5. It is immoral in a man to believe more than he can spontaneously receive as being congenial to his moral and mental nature.
Therefore, e.g. a given individual is not bound to believe in eternal punishment.
6. No revealed doctrines or precepts may reasonably stand in the way of scientific conclusions.
Therefore, e.g. Political Economy may reverse our Lord's declarations about poverty and riches, or a system of Ethics may teach that the highest condition of body is ordinarily essential to the highest state of mind.
7. Christianity is necessarily modified by the growth of civilization, and the exigencies of times.
Therefore, e.g. the Catholic priesthood, though necessary in the Middle Ages, may be superseded now.
8. There is a system of religion more simply true than Christianity as it has ever been received.
Therefore, e.g. we may advance that Christianity is the "corn of wheat " which has been dead for 1800 years, but at length will bear fruit; and that Mahometanism is the manly religion, and existing Christianity the womanish. {500}
9. There is a right of Private Judgment: that is, there is no existing authority on earth competent to interfere with the liberty of individuals in reasoning and judging for themselves about the Bible and its contents, as they severally please.
Therefore, e.g. religious establishments requiring subscription are Anti-christian.
10. There are rights of conscience such, that every one may lawfully advance a claim to profess and teach what is false and wrong in matters, religious, social, and moral, provided that to his private conscience it seems absolutely true and right.
Therefore, e.g. individuals have a right to preach and practise fornication and polygamy.
11. There is no such thing as a national or state conscience.
Therefore, e.g. no judgments can fall upon a sinful or infidel nation.
12. The civil power has no positive duty, in a normal state of things, to maintain religious truth.
Therefore, e.g. blasphemy and sabbath-breaking are not rightly punishable by law.
13. Utility and expedience are the measure of political duty.
Therefore, e.g. no punishment may be enacted, on the ground that God commands it: e.g. on the text, "Whoso sheddeth man's blood, by man shall his blood be shed."
14. The Civil Power may dispose of Church property without sacrilege.
Therefore, e.g. Henry VIII. committed no sin in his spoliations.
15. The Civil Power has the right of ecclesiastical jurisdiction and administration.

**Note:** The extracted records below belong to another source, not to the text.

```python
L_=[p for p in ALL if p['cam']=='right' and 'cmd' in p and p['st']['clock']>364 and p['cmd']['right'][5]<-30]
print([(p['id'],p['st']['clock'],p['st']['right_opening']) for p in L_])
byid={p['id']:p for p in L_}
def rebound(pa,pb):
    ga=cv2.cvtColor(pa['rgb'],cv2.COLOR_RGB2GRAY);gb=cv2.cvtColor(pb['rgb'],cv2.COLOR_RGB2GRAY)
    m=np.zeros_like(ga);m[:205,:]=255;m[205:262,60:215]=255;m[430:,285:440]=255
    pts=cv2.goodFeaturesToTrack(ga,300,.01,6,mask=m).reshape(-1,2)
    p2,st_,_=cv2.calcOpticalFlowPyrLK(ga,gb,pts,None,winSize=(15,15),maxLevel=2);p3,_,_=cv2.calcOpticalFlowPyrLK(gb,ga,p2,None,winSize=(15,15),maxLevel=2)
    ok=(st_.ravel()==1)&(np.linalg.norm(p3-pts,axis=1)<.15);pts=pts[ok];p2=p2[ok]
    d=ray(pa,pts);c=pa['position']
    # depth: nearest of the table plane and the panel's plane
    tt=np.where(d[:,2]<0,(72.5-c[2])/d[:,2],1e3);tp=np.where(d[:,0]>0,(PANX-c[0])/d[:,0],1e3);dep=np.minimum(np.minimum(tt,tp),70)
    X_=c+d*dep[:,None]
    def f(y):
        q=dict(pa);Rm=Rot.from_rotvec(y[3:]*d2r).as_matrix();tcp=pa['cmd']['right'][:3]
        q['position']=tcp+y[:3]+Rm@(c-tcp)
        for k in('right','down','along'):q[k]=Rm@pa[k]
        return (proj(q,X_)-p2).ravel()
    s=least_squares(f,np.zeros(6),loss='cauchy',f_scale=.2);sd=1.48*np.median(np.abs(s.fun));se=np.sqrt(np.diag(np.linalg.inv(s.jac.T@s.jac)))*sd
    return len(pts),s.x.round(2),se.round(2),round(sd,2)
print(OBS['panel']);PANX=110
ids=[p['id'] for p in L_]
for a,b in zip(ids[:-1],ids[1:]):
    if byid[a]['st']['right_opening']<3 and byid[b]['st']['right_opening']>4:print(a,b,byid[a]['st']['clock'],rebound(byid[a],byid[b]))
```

Therefore, e.g. Parliament may impose articles of faith on the Church or suppress Dioceses. {501}
16. It is lawful to rise in arms against legitimate princes.
Therefore, e.g. the Puritans in the 17th century, and the French in the 18th, were justifiable in their Rebellion and Revolution respectively.
17. The people are the legitimate source of power.
Therefore, e.g. Universal Suffrage is among the natural rights of man.
18. Virtue is the child of knowledge, and vice of ignorance.
Therefore, e.g. education, periodical literature, railroad travelling, ventilation, drainage, and the arts of life, when fully carried out, serve to make a population moral and happy.